The concrete slab (?) supporting the swimming pool (≈ 10 x 10m x 1m) of my building has clearly a 'belly':

concrete slab belly

I'm not sure whether this was built this way or evolved over time, however, my best guess is that after 25 years the heavy load of the swimming pool deformed the structure and even the pipes that goes right under it.



  • What is the technical term for this?
  • Is this a problem or not? Why?
  • Any action should be taken in order to prevent an accident?

2 Answers 2

  • What is the technical term for this?

Bending downwards is called sagging. (Technically "sagging" isn't moving downwards; it's bending in a shape that looks like the mouth on a smiley face).

One thing you'll see with concrete structures is creep. This is where under constant load, the deflection increases over time.

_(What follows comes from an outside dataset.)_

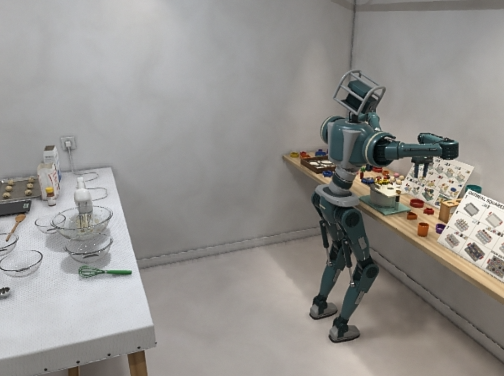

  • Is this a problem or not? Why?

Sagging deflection is inevitable. If you put a load on something it will move. Whether this movement is big enough to be visible or not it another question, but it will move.

When designing something we often check for two different failures: ultimate strength and deflection. (Note: There are plenty of other things we check for, this is a simplification.) Ultimate strength check = is it going to fall down. Deflection check = is it going to deflect so much that it scares people.

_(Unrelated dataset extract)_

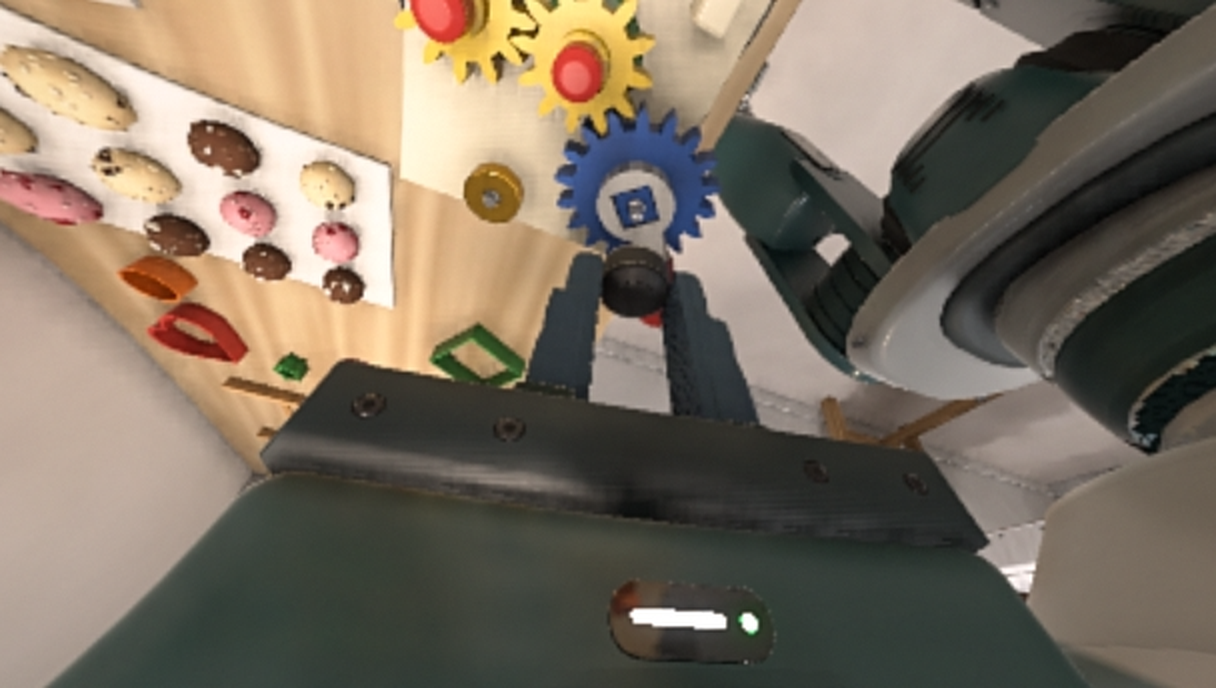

When assessing (i.e. checking) an existing structure, we generally only do ultimate strength checks; we don't worry so much about whether people are worried or not...

So, your structure has clearly failed the deflection limits, as it's scared you! But that's no indication as to whether or not it has exceeded its ultimate strength limits, so its no indication of whether there's actually a problem or not.

  • Any actions should be done in order to prevent an accident?

Get a structural engineer to assess it. You've said in comments that the structure has been inspected due to this deformation - as long as that inspection has been carried out by a suitably experienced/qualified engineer, then you have no need to worry. I have no idea of how you satisfy yourself of their qualifications in your country.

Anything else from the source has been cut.